Based on the considerations above, the most likely diagnosis is a “rheumatic” enthesitis, which is a type of seronegative spondyloarthritis. Systemic forms of enthesitis associated with exuberant hyperostosis include spondyloarthritis with pustular skin changes (psoriasis and its variant, pustulosis palmoplantaris). After further consultation with the referring orthopedist, we learned that the patient had none of these skin diseases. Of course, this alone does not positively exclude the presence of a skin disease, which would require a dermatologic consult including biopsy of suspicious areas (see Case 39, Case 40, and Case 49). The orthopedist stated that there was no clinical evidence of another form of spondyloarthritis. We recommended that the patient should see a rheumatologist, but unfortunately she has not followed this recommendation as far as we know. An imaging follow-up at 6 months showed no change in the skeletal abnormalities. This makes a neoplastic process very unlikely and does not suggest a pressing need for histologic evaluation. It should be added that hyperostotic changes in spondyloarthritis do not have a specific histology, so a biopsy would have served only to narrow the differential diagnosis.

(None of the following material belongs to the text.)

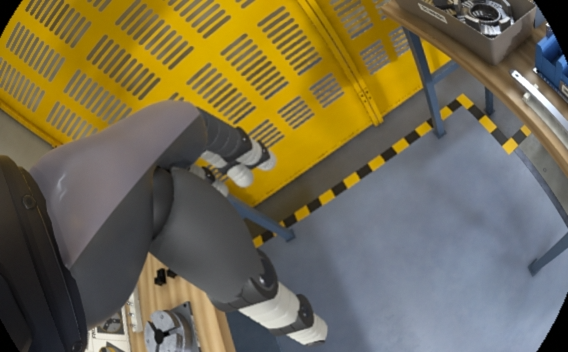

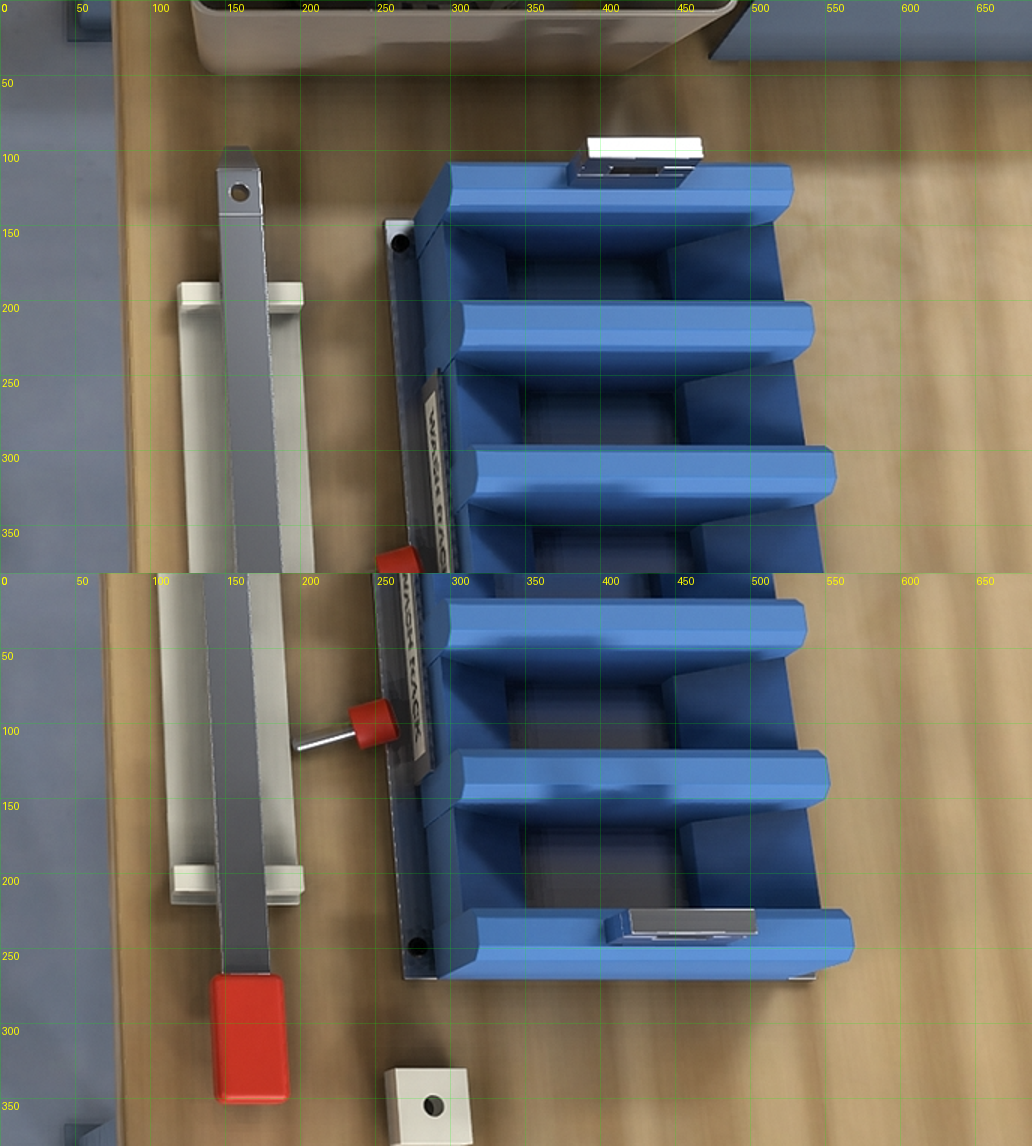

Regarding the differential diagnosis of sclerotic changes in the femur, the case in Fig. 4.3 shows an osteosclerotic osteosarcoma in the femoral neck of an 18-year-old male. Unlike Case 48, the sclerotic process is located in the bone, not in or along the periosteum. The MR images show that the lesion has broken through the bone on the anterior side. The morphology of this case and the patient’s age suggest an immediate diagnosis of osteosarcoma. The only other possible entity would be a primary non-Hodgkin lymphoma of bone, and that condition should be histologically confirmed or excluded.